A pequerrucha tambem se transformara e as gotas de leite da mamadeira que frequentemente respingavam em mim foram substituidas por nódoas de refrigerante e migalhas de batata frita.Ainda assim gostava quando se espixava sobre mim e passava horas no telefone.

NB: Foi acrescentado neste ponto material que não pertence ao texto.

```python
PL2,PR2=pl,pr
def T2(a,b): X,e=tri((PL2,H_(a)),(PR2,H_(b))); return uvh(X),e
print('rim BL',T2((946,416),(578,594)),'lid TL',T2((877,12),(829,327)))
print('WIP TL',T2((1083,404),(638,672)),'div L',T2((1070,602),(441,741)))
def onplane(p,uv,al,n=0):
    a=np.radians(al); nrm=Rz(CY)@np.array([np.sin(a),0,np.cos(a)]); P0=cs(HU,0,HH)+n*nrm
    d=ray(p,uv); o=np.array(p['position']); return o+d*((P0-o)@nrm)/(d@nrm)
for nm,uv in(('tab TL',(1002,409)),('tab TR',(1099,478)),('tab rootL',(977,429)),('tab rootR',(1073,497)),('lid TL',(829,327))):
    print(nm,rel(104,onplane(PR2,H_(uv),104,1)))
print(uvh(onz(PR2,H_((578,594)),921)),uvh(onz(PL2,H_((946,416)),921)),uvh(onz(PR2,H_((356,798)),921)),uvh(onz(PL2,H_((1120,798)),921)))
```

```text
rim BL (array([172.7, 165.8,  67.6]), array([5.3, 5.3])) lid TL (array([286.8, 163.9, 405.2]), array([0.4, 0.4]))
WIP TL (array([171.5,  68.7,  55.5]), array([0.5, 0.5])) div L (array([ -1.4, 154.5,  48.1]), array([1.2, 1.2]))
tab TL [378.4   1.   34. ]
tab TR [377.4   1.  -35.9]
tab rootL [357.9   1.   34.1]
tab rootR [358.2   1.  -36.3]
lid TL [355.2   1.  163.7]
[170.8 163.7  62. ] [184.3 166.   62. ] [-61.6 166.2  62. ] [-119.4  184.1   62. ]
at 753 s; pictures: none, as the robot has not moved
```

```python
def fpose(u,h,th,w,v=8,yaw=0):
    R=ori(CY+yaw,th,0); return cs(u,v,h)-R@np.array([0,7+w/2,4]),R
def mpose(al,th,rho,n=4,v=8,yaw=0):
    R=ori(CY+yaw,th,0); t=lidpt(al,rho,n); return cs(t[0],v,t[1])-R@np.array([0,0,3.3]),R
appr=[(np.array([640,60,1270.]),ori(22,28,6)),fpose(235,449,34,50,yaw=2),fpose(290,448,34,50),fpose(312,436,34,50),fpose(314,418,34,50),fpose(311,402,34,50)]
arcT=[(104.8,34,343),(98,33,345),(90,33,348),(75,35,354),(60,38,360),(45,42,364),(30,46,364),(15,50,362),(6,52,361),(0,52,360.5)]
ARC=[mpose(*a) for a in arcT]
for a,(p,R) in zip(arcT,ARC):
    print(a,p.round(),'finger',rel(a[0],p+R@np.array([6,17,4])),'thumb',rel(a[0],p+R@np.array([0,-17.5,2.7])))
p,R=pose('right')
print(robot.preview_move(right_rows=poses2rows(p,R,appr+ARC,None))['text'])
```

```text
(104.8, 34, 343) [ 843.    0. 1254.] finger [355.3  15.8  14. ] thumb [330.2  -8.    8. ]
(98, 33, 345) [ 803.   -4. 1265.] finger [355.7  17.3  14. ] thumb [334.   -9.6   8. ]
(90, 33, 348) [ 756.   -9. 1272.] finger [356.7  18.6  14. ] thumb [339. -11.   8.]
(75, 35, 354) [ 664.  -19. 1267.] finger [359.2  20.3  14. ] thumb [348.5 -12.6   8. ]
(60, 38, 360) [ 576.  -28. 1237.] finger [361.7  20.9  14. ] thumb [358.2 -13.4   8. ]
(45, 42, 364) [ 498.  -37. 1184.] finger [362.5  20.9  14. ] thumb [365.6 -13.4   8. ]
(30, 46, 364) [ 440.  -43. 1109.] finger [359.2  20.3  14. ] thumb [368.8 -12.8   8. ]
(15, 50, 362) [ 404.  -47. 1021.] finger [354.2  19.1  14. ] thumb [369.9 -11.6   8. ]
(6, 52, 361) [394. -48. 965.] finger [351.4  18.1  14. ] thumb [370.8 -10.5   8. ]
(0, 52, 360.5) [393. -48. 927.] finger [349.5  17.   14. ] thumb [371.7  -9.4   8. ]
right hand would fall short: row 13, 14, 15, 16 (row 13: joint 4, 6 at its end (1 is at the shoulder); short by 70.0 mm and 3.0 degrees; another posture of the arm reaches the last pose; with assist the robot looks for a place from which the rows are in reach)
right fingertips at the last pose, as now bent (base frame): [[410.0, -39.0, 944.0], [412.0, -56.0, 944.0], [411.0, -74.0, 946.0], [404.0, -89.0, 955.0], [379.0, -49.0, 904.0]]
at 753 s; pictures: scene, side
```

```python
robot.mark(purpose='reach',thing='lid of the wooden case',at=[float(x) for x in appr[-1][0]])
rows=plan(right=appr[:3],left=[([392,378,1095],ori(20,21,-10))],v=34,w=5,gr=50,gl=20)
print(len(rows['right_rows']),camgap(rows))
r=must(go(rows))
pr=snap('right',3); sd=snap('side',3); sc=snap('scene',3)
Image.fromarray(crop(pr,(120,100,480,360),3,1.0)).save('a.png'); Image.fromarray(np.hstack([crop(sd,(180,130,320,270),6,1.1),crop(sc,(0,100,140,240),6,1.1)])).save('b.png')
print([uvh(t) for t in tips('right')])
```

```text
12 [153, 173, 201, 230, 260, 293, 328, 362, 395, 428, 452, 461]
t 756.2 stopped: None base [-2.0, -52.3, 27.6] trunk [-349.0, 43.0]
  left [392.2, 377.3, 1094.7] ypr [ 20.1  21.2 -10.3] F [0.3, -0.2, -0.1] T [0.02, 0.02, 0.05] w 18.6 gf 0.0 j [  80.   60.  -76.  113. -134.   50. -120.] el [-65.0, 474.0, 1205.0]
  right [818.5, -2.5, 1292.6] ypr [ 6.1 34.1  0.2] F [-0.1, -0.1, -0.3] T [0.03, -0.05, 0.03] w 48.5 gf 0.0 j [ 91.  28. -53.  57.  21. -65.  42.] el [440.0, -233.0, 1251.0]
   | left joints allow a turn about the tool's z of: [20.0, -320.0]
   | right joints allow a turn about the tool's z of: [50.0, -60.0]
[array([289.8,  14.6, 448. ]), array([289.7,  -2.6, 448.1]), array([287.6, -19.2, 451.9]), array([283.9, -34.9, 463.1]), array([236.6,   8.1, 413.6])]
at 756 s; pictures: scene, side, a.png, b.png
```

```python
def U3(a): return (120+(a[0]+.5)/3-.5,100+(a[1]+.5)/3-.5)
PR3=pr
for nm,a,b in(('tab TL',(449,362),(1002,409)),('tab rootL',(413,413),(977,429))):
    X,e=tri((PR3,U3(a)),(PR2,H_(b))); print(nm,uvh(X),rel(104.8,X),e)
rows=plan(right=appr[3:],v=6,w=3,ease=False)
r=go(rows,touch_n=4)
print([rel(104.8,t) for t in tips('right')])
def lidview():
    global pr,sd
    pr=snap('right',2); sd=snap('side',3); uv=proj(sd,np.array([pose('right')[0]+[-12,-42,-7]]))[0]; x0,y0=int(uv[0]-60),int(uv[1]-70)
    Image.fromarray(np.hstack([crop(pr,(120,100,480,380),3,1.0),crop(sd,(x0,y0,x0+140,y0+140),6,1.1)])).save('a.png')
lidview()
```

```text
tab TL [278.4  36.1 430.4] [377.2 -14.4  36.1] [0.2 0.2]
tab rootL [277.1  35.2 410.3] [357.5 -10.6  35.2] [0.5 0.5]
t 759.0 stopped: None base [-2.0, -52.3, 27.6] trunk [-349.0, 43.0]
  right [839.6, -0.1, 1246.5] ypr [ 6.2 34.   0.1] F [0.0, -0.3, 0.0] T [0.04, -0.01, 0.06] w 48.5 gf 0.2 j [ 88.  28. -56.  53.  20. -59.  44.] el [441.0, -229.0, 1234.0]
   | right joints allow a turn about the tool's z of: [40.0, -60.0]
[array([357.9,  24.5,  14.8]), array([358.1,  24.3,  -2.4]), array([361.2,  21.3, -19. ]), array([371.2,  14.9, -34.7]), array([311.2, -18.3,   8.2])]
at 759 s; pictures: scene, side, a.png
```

Adorava ouvir suas gargalhadas e durante muitos anos fui seu principal confidente quando então enterrava o rosto entre minhas almofadas para que secasse suas lágrimas. "EI MEU CHAPA VAI TIRANDO A MÃO BOBA DAÍ" quando um certo cabeludo cismava em passar as tardes de Domingo refastelado sobre mim...Eu sempre dava um jeito de fazer com que ele fosse escorregando de mansinho pelas almofadas até cair no chão.

Nas noites de lua cheia e céu estrelado gostava de sentir o cheiro amadeirado do incenso de sândalo que anunciava um ritual de mantras e meditações . Mechas de um cabelo dourado vinham repousar sobre lenços de cores vibrantes displicentemente jogados sobre mim ,com os primeiros raios da manhã. Sentia o toque quente do seu corpo jovem sobre meu tecido ,moldando minhas almofadas com suas formas exuberantes.

Hoje ,só me restam lembranças.A minha pequena foi-se com o cabeludo

para algum outro sofá longe daqui...O novelo de cor negra já exibe vários fios grisalhos.Suas pernas já não são tão ágeis ...não consegue mais subir... Uma névoa branca recobre seus olhos que já não mais me enxergam e seu latido, fraco e rouco, quase não se faz mais presente.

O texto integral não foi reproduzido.